Composed Boy looks up at Lanky Boy. “We should what?”

Another flicker of movement in that square window. Because my peripheral vision detects it, and I’m obviously not able to turn my head, an objective mind would say there is no way I can be absolutely sure who it is. But my newly acquired telepathic nature, which feels almost like a superpower if you ask me, knows.

Here I am, under everyone’s nose and yet invisible. Did I just render the Invisibility Cloak useless?

Someone’s dad – maybe either of theirs, maybe not – has seen us.

If he is indeed either of theirs, the boys may not get the punishment they should.


“Did he just move?” Composed Boy said.

“What? Who moved?” Lanky Boy replied.

“Who else is here other than the two of us, dimwit?” Composed Boy said in return.

Did I move? Are they talking about me? I thought I was dead. Surely my thoughts aren’t, which is allowing me to narrate this documentary.

“Yes, he did!” Composed Boy said. “Bandem, look! He moved again!”

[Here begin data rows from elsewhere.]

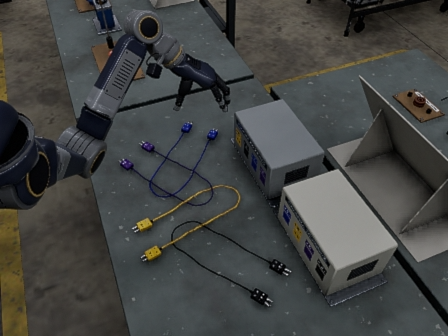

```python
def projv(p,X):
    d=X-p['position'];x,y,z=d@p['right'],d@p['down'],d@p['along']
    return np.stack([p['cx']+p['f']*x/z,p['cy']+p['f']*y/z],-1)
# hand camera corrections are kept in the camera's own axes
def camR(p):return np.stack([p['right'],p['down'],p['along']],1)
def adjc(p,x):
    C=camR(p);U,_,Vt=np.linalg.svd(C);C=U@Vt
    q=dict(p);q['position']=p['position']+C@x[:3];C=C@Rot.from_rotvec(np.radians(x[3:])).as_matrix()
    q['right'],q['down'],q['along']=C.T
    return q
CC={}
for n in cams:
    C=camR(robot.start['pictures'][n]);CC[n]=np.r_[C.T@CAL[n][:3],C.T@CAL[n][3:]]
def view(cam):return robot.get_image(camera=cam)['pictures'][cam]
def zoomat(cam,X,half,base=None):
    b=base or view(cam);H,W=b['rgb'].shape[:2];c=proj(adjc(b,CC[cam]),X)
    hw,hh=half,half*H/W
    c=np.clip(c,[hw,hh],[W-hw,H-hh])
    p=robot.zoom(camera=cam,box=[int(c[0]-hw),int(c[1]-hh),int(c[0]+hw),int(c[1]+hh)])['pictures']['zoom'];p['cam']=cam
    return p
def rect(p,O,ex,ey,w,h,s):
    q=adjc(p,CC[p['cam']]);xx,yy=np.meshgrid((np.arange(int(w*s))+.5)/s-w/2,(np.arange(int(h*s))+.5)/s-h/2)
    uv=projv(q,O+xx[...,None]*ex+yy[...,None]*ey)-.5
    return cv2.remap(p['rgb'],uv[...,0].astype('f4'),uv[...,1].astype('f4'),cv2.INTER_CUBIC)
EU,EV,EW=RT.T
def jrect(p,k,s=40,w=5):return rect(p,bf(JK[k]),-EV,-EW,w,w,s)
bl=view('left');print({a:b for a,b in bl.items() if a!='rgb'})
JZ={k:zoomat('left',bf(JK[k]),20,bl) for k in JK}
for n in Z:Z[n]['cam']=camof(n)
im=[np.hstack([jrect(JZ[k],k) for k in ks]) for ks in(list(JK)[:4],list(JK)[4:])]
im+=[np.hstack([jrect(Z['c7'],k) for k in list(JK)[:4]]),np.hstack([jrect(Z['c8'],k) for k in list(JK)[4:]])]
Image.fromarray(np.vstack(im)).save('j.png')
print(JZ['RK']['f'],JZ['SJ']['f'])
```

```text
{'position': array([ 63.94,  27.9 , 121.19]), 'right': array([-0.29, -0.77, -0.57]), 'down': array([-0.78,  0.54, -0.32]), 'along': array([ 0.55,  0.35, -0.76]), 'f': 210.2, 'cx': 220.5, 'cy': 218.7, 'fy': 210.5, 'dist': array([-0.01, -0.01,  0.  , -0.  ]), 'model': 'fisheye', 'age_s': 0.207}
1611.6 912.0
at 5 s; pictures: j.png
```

Oh, Composed Boy is definitely hallucinating. I want to scream in his face and tell him I’m dead. But the dead can’t converse. They can talk like I am, something I didn’t know before today, but I suppose that is pretty much it.

A cry of happiness escapes Lanky Boy. He screams. “Yes, yes! I see it!”

What are they even saying? What are they even seeing? Am I not…

Wait. I feel… a kind of sensation in my leg. It’s… yes, it’s moving.

And then the other leg moves.

I can feel my heart beating, feel the blood coursing through my vessels.

Am I being brought back to life?

As happy as I should feel, a more pressing question burns through my mind…

Will I lose my telepathic powers now?